From the door Olivia asks, ‘Shall I send Betsy up to make sure all is well?’
‘She’s gone to do the Sandersons’ washing this morning. No, I’m well, Olivia, I thank you. Baby is quiet at the moment.’ Alice closes her eyes. Even as Olivia softly drops the latch, she is starting to drift.
Breakfast is over and still Olivia and Jack have not returned.
Juliana starts to imagine what might have happened.
It was well for Olivia to be accompanied, but why did it need two of them to conduct her to High Stoke?
And what has happened there that prevents her return?
The Freemans household seem to be taking it all very calmly but they don’t know about the treasury.
Once more, Juliana tells herself not to dispense with reason.
Perhaps as it was late and dark, they simply decided to stay and will be back later.
They’ve sent no message to suggest otherwise.
Juliana paces up the hall and back. She sits down again.
It is the not knowing that is so hard to bear, spectres rising out of uncertainty.
What if Philip was injured in some way last night and Olivia was sent for to use her skills in healing?
The two Frenchwomen they seek – woman and man, rather – could be dangerous if they are desperate.
If Philip sighted them, he would go straight after them regardless.
And two of them against one, they could drag him from his horse, beat him senseless.
He could have lain outside in the freezing cold for hours before being found.
Olivia would leave Freemans without telling Juliana why, for fear of frightening her.
As if I am still a child after all, she thinks.
It has to be something so serious they feel they must keep it a secret until they have prepared me to hear the worst …
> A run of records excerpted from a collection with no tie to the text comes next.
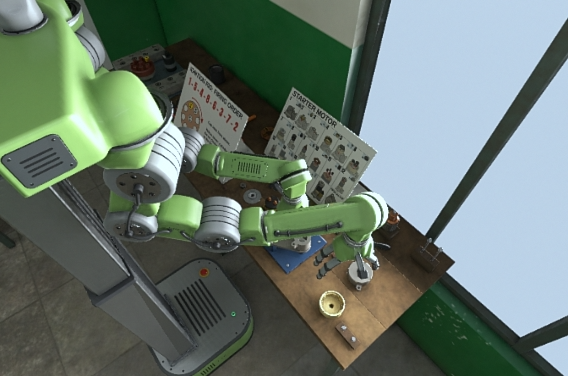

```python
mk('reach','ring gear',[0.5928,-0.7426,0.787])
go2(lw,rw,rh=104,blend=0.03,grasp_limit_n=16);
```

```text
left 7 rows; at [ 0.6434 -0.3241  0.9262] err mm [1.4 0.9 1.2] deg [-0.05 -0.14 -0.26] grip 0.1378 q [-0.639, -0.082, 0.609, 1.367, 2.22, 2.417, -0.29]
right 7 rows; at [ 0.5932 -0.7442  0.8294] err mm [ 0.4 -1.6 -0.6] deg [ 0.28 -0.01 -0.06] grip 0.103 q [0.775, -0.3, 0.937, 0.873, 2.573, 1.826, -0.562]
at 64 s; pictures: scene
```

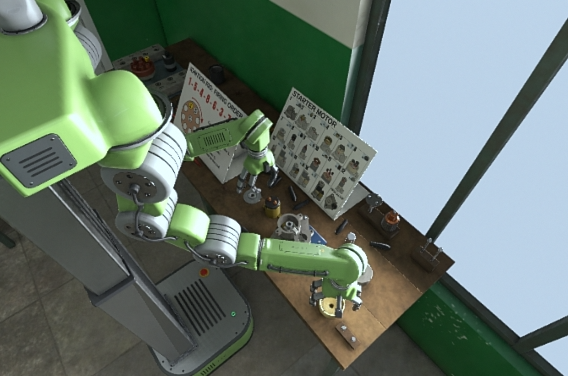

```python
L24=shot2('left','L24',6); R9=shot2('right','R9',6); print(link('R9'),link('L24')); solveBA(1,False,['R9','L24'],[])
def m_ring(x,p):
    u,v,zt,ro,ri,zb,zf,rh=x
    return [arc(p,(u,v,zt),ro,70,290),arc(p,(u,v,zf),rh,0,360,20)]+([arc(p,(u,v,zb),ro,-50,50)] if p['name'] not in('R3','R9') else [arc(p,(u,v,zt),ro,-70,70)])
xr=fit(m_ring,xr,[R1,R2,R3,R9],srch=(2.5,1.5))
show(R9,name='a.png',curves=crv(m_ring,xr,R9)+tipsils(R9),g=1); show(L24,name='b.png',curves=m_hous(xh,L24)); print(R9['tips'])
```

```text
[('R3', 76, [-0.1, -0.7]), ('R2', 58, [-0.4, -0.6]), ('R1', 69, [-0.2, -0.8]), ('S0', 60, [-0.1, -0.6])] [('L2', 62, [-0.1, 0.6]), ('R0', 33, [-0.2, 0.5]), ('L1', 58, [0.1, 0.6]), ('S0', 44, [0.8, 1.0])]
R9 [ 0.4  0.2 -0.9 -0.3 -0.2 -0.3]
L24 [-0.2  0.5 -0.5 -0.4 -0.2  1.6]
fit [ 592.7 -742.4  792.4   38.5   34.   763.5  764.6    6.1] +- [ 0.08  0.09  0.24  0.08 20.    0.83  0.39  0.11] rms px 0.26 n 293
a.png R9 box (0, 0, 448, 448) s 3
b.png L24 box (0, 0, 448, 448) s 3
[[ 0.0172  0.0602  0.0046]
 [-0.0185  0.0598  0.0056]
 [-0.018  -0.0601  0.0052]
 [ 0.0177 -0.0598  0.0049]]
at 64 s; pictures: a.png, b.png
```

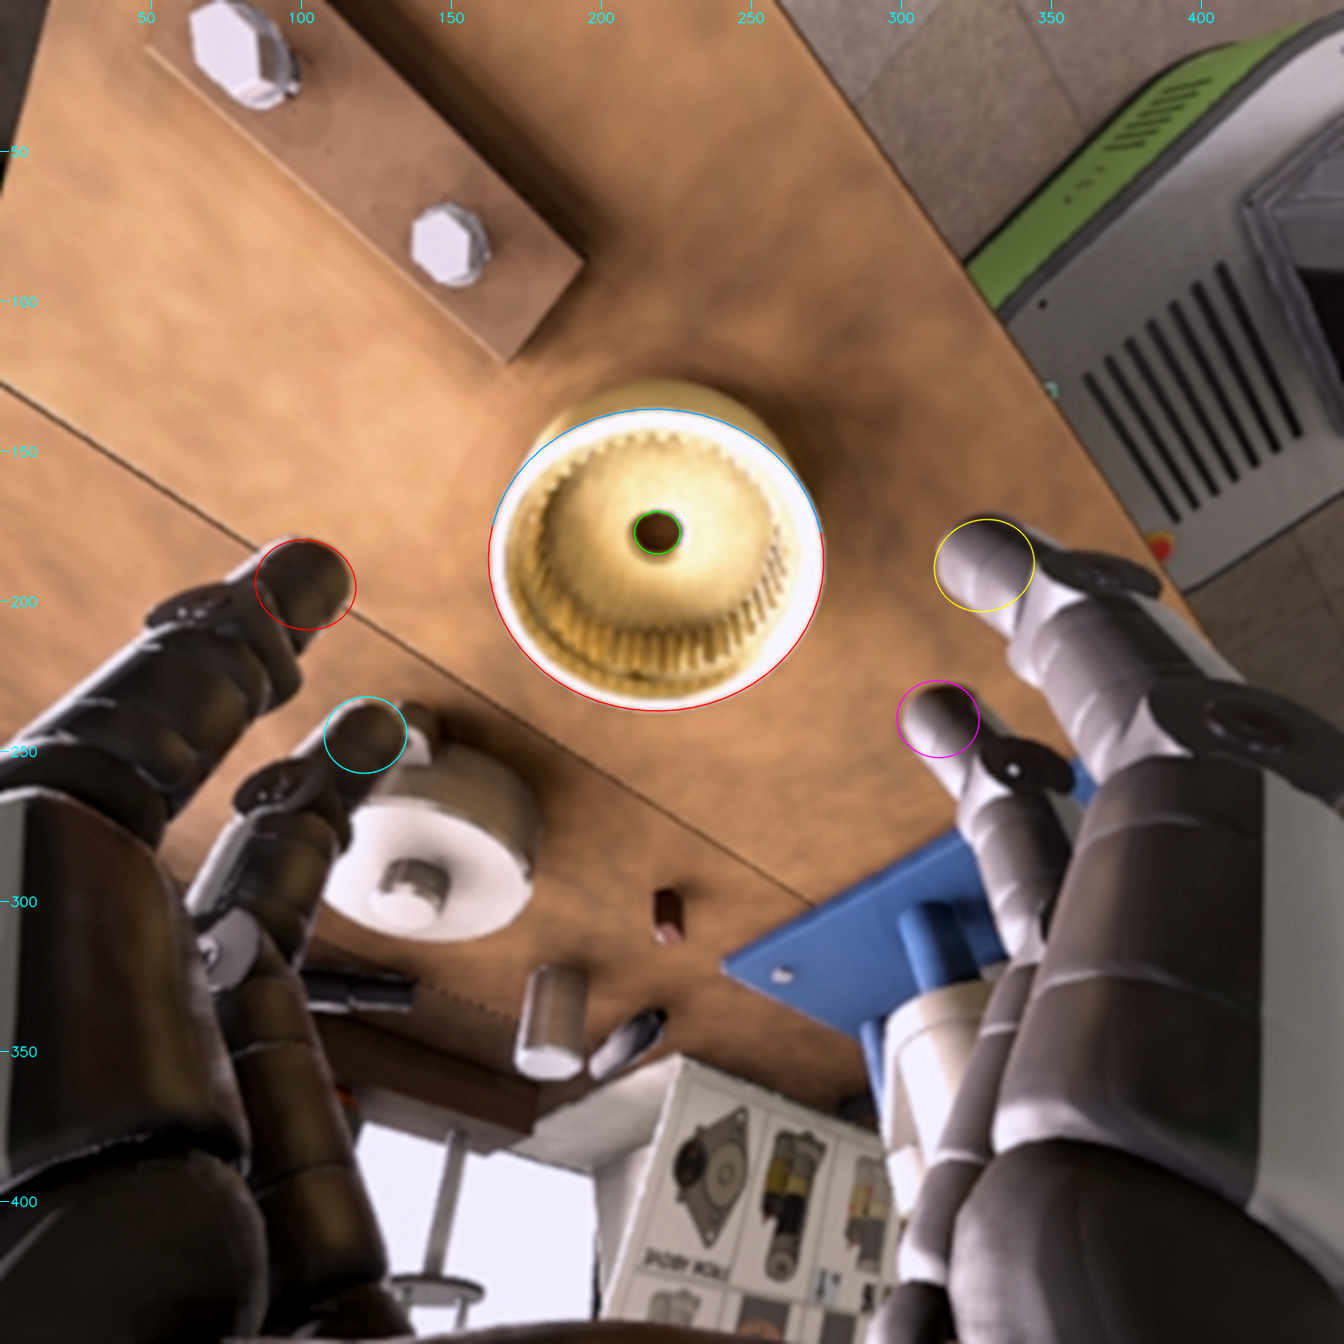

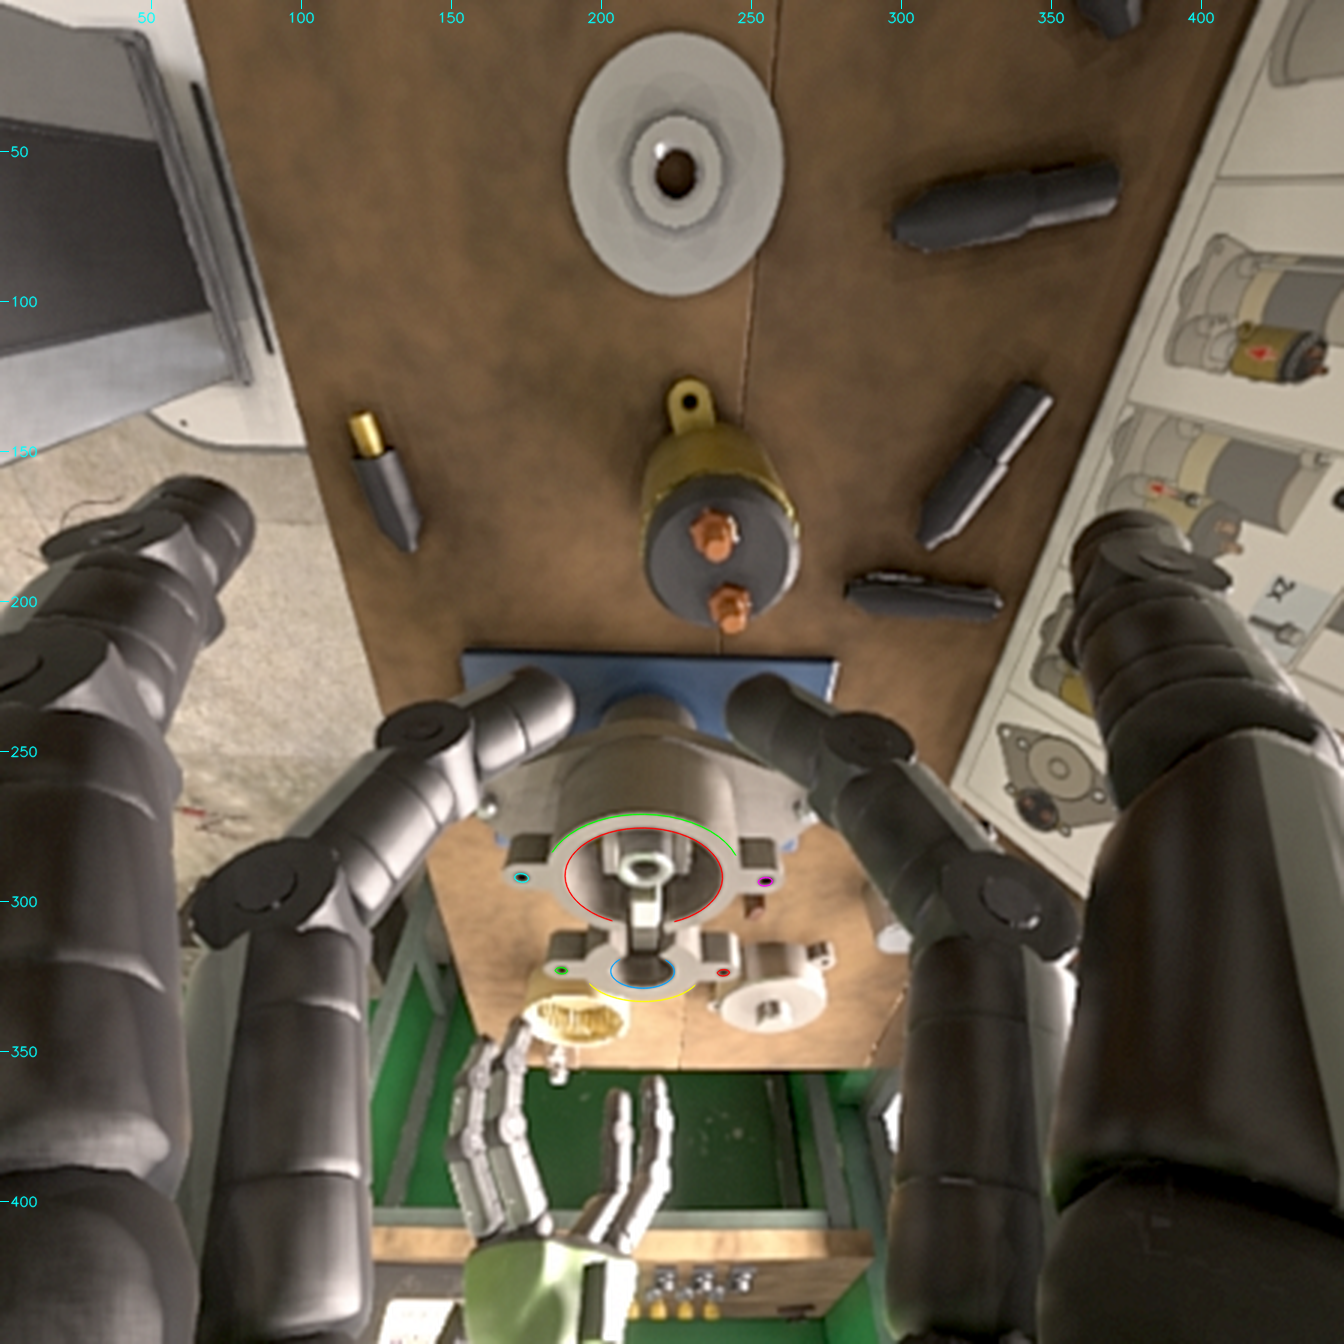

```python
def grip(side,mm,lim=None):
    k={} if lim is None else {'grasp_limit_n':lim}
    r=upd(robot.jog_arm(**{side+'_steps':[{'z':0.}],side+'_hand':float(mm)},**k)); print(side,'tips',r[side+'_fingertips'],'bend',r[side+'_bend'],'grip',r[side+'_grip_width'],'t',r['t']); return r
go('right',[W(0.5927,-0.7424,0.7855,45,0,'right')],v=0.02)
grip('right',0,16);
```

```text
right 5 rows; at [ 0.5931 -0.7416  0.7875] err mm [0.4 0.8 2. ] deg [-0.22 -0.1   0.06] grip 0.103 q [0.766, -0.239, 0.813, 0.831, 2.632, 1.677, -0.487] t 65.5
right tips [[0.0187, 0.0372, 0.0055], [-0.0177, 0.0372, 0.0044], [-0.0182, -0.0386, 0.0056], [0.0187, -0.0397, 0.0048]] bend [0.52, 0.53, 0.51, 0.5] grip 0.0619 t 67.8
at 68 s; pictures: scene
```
Juliana starts up, scraping back her chair. The fastest way will be across the fields. She makes for the stables.
For a while Alice slumbers fitfully, waking at a footfall, a door closing, voices filtering up the back stairs, life melding with dream, drifting back and forth.
Pictures of the last few days come to mind.
Master Cranley stepping alongside her across the clearing, his quaint language, his outrage at Juliana.
Master Corvin and John Calvin. Jack in the Red Lion with Pearce’s calculating eyes on him.
The beautiful crewelwork coverlet awaiting her baby, woman’s craft raised to an art for the child of a dead man.
And the man who is not dead, thanks to Mollie and Ned. And herself. Life. Tree of life.
Alice pushes herself up, pulls the bed-curtain towards her, looks at the close lines of chain stitch forming the trunk and limbs of the embroidered tree-of-life.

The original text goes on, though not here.